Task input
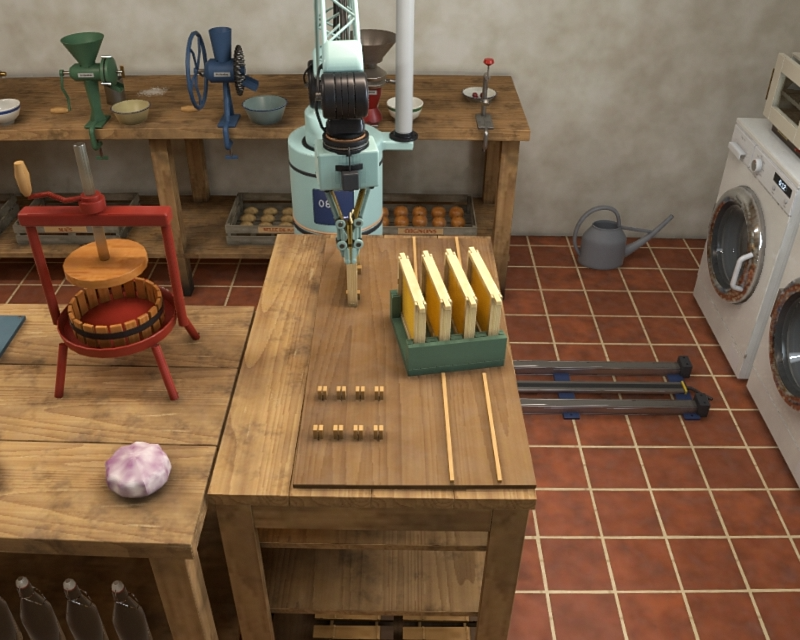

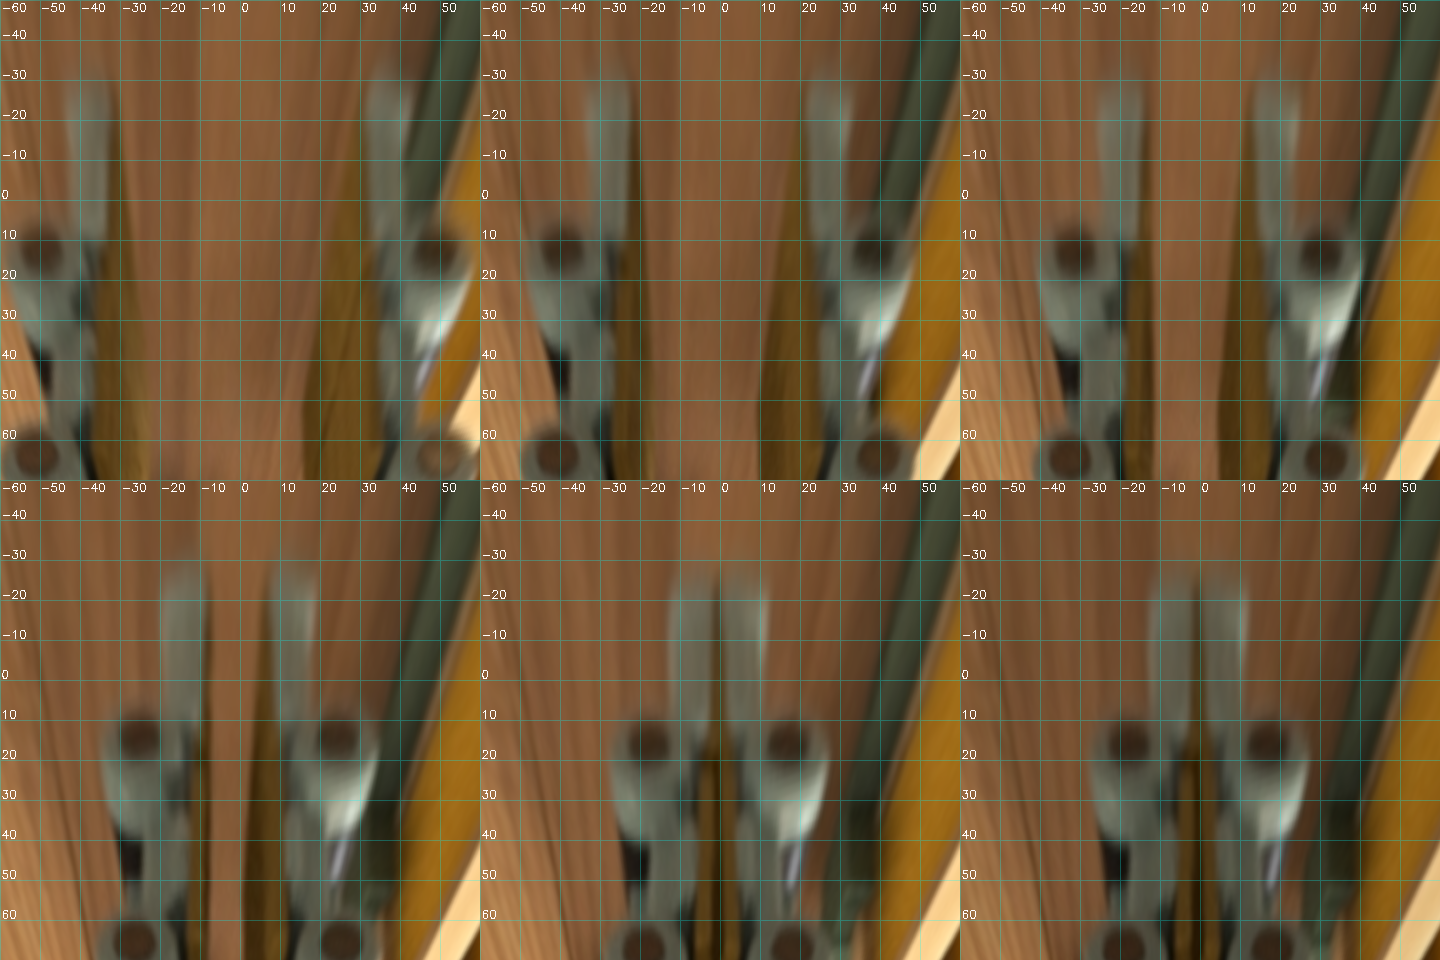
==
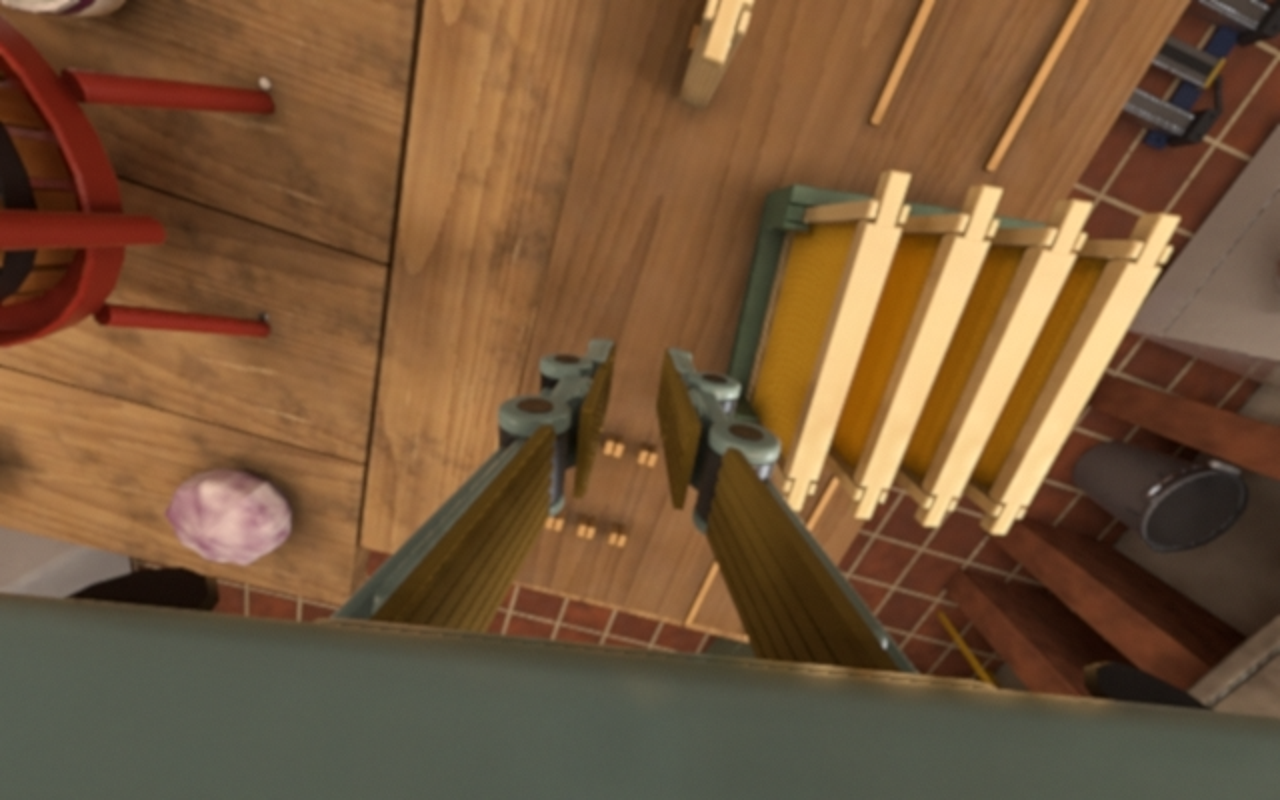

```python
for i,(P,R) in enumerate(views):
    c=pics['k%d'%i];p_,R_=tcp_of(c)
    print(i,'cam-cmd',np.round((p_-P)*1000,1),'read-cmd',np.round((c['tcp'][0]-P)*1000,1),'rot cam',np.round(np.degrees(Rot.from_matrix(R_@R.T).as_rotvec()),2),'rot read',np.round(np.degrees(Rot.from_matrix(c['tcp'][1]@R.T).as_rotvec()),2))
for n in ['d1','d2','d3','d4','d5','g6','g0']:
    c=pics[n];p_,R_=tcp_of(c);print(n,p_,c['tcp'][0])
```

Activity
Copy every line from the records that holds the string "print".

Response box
    print(i,'cam-cmd',np.round((p_-P)*1000,1),'read-cmd',np.round((c['tcp'][0]-P)*1000,1),'rot cam',np.round(np.degrees(Rot.from_matrix(R_@R.T).as_rotvec()),2),'rot read',np.round(np.degrees(Rot.from_matrix(c['tcp'][1]@R.T).as_rotvec()),2))
    c=pics[n];p_,R_=tcp_of(c);print(n,p_,c['tcp'][0])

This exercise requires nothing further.